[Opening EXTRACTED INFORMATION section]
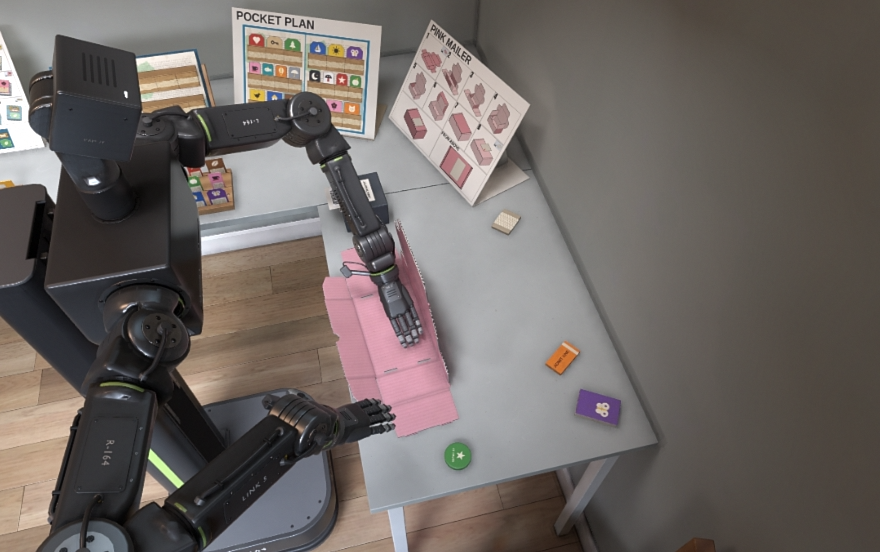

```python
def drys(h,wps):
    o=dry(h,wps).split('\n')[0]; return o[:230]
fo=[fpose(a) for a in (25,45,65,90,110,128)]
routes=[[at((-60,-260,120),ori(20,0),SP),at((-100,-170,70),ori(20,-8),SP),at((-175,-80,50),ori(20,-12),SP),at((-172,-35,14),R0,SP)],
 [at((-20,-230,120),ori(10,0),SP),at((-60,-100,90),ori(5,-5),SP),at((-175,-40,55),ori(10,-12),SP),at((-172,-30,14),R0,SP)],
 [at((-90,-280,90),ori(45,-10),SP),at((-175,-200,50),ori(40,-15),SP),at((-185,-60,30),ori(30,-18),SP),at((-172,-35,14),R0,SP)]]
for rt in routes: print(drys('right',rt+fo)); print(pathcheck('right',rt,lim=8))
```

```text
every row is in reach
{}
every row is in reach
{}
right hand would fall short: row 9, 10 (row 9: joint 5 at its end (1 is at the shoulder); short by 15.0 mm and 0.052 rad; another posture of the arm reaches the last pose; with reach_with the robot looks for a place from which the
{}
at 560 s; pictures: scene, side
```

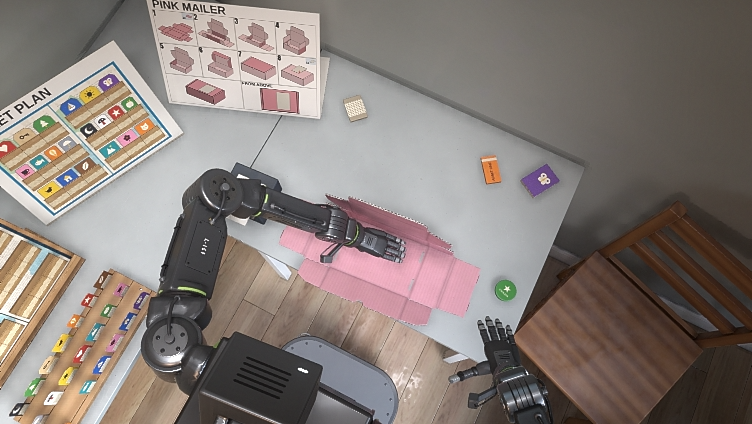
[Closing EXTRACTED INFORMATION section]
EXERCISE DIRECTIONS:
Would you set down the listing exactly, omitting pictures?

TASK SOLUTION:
```python
def drys(h,wps):
    o=dry(h,wps).split('\n')[0]; return o[:230]
fo=[fpose(a) for a in (25,45,65,90,110,128)]
routes=[[at((-60,-260,120),ori(20,0),SP),at((-100,-170,70),ori(20,-8),SP),at((-175,-80,50),ori(20,-12),SP),at((-172,-35,14),R0,SP)],
 [at((-20,-230,120),ori(10,0),SP),at((-60,-100,90),ori(5,-5),SP),at((-175,-40,55),ori(10,-12),SP),at((-172,-30,14),R0,SP)],
 [at((-90,-280,90),ori(45,-10),SP),at((-175,-200,50),ori(40,-15),SP),at((-185,-60,30),ori(30,-18),SP),at((-172,-35,14),R0,SP)]]
for rt in routes: print(drys('right',rt+fo)); print(pathcheck('right',rt,lim=8))
```

```text
every row is in reach
{}
every row is in reach
{}
right hand would fall short: row 9, 10 (row 9: joint 5 at its end (1 is at the shoulder); short by 15.0 mm and 0.052 rad; another posture of the arm reaches the last pose; with reach_with the robot looks for a place from which the
{}
at 560 s; pictures: scene, side
```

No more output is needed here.